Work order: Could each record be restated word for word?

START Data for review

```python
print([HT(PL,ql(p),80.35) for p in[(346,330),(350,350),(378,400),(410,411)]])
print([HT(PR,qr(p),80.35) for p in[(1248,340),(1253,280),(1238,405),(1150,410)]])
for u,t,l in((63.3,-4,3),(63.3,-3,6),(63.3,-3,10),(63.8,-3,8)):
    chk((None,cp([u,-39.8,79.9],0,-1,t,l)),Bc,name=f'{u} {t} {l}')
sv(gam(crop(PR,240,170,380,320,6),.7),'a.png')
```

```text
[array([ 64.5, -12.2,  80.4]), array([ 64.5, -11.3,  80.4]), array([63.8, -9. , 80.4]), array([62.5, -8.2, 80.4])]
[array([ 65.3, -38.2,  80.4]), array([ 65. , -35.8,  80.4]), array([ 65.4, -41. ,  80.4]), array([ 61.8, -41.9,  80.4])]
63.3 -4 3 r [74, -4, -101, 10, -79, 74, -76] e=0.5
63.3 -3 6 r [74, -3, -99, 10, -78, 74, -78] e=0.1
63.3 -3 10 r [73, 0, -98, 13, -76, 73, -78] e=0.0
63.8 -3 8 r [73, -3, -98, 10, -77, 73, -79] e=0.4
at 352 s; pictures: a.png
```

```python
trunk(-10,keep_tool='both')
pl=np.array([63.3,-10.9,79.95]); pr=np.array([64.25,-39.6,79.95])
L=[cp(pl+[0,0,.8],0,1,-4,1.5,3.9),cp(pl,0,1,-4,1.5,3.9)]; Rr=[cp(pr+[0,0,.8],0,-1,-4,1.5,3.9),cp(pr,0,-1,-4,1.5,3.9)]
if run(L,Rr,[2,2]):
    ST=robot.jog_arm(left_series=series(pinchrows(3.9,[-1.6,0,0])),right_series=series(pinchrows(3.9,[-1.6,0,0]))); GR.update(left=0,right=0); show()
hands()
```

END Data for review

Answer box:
```python
print([HT(PL,ql(p),80.35) for p in[(346,330),(350,350),(378,400),(410,411)]])
print([HT(PR,qr(p),80.35) for p in[(1248,340),(1253,280),(1238,405),(1150,410)]])
for u,t,l in((63.3,-4,3),(63.3,-3,6),(63.3,-3,10),(63.8,-3,8)):
    chk((None,cp([u,-39.8,79.9],0,-1,t,l)),Bc,name=f'{u} {t} {l}')
sv(gam(crop(PR,240,170,380,320,6),.7),'a.png')
```

```text
[array([ 64.5, -12.2,  80.4]), array([ 64.5, -11.3,  80.4]), array([63.8, -9. , 80.4]), array([62.5, -8.2, 80.4])]
[array([ 65.3, -38.2,  80.4]), array([ 65. , -35.8,  80.4]), array([ 65.4, -41. ,  80.4]), array([ 61.8, -41.9,  80.4])]
63.3 -4 3 r [74, -4, -101, 10, -79, 74, -76] e=0.5
63.3 -3 6 r [74, -3, -99, 10, -78, 74, -78] e=0.1
63.3 -3 10 r [73, 0, -98, 13, -76, 73, -78] e=0.0
63.8 -3 8 r [73, -3, -98, 10, -77, 73, -79] e=0.4
at 352 s; pictures: a.png
```

```python
trunk(-10,keep_tool='both')
pl=np.array([63.3,-10.9,79.95]); pr=np.array([64.25,-39.6,79.95])
L=[cp(pl+[0,0,.8],0,1,-4,1.5,3.9),cp(pl,0,1,-4,1.5,3.9)]; Rr=[cp(pr+[0,0,.8],0,-1,-4,1.5,3.9),cp(pr,0,-1,-4,1.5,3.9)]
if run(L,Rr,[2,2]):
    ST=robot.jog_arm(left_series=series(pinchrows(3.9,[-1.6,0,0])),right_series=series(pinchrows(3.9,[-1.6,0,0]))); GR.update(left=0,right=0); show()
hands()
```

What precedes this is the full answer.